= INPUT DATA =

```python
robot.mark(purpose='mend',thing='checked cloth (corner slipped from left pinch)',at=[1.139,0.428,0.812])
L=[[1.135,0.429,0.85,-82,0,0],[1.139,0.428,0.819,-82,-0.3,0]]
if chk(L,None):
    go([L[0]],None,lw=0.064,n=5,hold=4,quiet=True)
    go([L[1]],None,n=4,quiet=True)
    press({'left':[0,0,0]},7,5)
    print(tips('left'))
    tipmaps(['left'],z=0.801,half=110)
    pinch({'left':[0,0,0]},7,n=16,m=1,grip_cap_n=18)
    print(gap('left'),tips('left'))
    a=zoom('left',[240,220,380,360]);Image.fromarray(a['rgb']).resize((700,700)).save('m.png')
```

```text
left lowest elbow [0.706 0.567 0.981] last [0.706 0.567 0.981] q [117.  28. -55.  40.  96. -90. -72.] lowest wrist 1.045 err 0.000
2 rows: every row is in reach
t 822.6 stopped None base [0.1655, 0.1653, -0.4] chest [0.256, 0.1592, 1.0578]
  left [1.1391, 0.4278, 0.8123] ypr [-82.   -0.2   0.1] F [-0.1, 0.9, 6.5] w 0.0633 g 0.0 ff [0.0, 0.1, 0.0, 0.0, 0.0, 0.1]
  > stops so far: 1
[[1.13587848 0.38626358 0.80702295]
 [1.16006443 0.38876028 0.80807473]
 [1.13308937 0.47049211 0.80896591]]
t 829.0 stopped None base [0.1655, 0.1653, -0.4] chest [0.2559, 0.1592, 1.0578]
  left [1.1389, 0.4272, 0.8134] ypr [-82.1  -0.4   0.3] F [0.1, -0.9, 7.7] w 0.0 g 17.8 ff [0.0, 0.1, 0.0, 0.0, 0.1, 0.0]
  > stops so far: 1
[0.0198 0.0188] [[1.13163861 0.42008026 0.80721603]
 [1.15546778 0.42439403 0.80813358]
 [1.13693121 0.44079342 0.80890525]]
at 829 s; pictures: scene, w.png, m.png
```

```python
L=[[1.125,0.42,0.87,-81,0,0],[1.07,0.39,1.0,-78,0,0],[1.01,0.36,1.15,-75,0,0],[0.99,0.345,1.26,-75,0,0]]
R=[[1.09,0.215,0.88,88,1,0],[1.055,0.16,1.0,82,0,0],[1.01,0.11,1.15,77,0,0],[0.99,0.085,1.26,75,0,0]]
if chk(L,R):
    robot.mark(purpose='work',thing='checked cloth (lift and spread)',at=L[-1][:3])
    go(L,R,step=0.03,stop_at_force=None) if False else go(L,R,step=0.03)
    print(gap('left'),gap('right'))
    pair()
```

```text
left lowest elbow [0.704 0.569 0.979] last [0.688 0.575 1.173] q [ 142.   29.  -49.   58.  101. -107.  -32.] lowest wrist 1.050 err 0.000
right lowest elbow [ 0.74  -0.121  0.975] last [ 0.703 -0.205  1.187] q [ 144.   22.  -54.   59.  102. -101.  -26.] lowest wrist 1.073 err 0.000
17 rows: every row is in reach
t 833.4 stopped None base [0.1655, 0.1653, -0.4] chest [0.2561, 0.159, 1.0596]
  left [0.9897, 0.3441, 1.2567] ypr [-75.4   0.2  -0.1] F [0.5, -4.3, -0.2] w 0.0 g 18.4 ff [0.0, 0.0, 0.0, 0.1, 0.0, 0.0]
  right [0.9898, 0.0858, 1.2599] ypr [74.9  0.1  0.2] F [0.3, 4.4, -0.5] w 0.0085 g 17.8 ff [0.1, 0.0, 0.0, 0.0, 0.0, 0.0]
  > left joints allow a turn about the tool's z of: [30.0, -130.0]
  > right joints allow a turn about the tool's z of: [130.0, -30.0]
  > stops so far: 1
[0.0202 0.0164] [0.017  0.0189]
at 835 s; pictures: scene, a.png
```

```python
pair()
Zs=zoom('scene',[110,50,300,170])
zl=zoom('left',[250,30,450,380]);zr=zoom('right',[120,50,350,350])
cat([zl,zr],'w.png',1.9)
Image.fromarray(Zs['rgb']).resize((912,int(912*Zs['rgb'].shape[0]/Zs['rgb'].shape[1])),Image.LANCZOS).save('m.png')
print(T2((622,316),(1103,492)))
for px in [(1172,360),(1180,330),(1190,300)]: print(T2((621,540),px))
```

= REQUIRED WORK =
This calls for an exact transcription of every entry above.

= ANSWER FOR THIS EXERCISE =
```python
robot.mark(purpose='mend',thing='checked cloth (corner slipped from left pinch)',at=[1.139,0.428,0.812])
L=[[1.135,0.429,0.85,-82,0,0],[1.139,0.428,0.819,-82,-0.3,0]]
if chk(L,None):
    go([L[0]],None,lw=0.064,n=5,hold=4,quiet=True)
    go([L[1]],None,n=4,quiet=True)
    press({'left':[0,0,0]},7,5)
    print(tips('left'))
    tipmaps(['left'],z=0.801,half=110)
    pinch({'left':[0,0,0]},7,n=16,m=1,grip_cap_n=18)
    print(gap('left'),tips('left'))
    a=zoom('left',[240,220,380,360]);Image.fromarray(a['rgb']).resize((700,700)).save('m.png')
```

```text
left lowest elbow [0.706 0.567 0.981] last [0.706 0.567 0.981] q [117.  28. -55.  40.  96. -90. -72.] lowest wrist 1.045 err 0.000
2 rows: every row is in reach
t 822.6 stopped None base [0.1655, 0.1653, -0.4] chest [0.256, 0.1592, 1.0578]
  left [1.1391, 0.4278, 0.8123] ypr [-82.   -0.2   0.1] F [-0.1, 0.9, 6.5] w 0.0633 g 0.0 ff [0.0, 0.1, 0.0, 0.0, 0.0, 0.1]
  > stops so far: 1
[[1.13587848 0.38626358 0.80702295]
 [1.16006443 0.38876028 0.80807473]
 [1.13308937 0.47049211 0.80896591]]
t 829.0 stopped None base [0.1655, 0.1653, -0.4] chest [0.2559, 0.1592, 1.0578]
  left [1.1389, 0.4272, 0.8134] ypr [-82.1  -0.4   0.3] F [0.1, -0.9, 7.7] w 0.0 g 17.8 ff [0.0, 0.1, 0.0, 0.0, 0.1, 0.0]
  > stops so far: 1
[0.0198 0.0188] [[1.13163861 0.42008026 0.80721603]
 [1.15546778 0.42439403 0.80813358]
 [1.13693121 0.44079342 0.80890525]]
at 829 s; pictures: scene, w.png, m.png
```

```python
L=[[1.125,0.42,0.87,-81,0,0],[1.07,0.39,1.0,-78,0,0],[1.01,0.36,1.15,-75,0,0],[0.99,0.345,1.26,-75,0,0]]
R=[[1.09,0.215,0.88,88,1,0],[1.055,0.16,1.0,82,0,0],[1.01,0.11,1.15,77,0,0],[0.99,0.085,1.26,75,0,0]]
if chk(L,R):
    robot.mark(purpose='work',thing='checked cloth (lift and spread)',at=L[-1][:3])
    go(L,R,step=0.03,stop_at_force=None) if False else go(L,R,step=0.03)
    print(gap('left'),gap('right'))
    pair()
```

```text
left lowest elbow [0.704 0.569 0.979] last [0.688 0.575 1.173] q [ 142.   29.  -49.   58.  101. -107.  -32.] lowest wrist 1.050 err 0.000
right lowest elbow [ 0.74  -0.121  0.975] last [ 0.703 -0.205  1.187] q [ 144.   22.  -54.   59.  102. -101.  -26.] lowest wrist 1.073 err 0.000
17 rows: every row is in reach
t 833.4 stopped None base [0.1655, 0.1653, -0.4] chest [0.2561, 0.159, 1.0596]
  left [0.9897, 0.3441, 1.2567] ypr [-75.4   0.2  -0.1] F [0.5, -4.3, -0.2] w 0.0 g 18.4 ff [0.0, 0.0, 0.0, 0.1, 0.0, 0.0]
  right [0.9898, 0.0858, 1.2599] ypr [74.9  0.1  0.2] F [0.3, 4.4, -0.5] w 0.0085 g 17.8 ff [0.1, 0.0, 0.0, 0.0, 0.0, 0.0]
  > left joints allow a turn about the tool's z of: [30.0, -130.0]
  > right joints allow a turn about the tool's z of: [130.0, -30.0]
  > stops so far: 1
[0.0202 0.0164] [0.017  0.0189]
at 835 s; pictures: scene, a.png
```

```python
pair()
Zs=zoom('scene',[110,50,300,170])
zl=zoom('left',[250,30,450,380]);zr=zoom('right',[120,50,350,350])
cat([zl,zr],'w.png',1.9)
Image.fromarray(Zs['rgb']).resize((912,int(912*Zs['rgb'].shape[0]/Zs['rgb'].shape[1])),Image.LANCZOS).save('m.png')
print(T2((622,316),(1103,492)))
for px in [(1172,360),(1180,330),(1190,300)]: print(T2((621,540),px))
```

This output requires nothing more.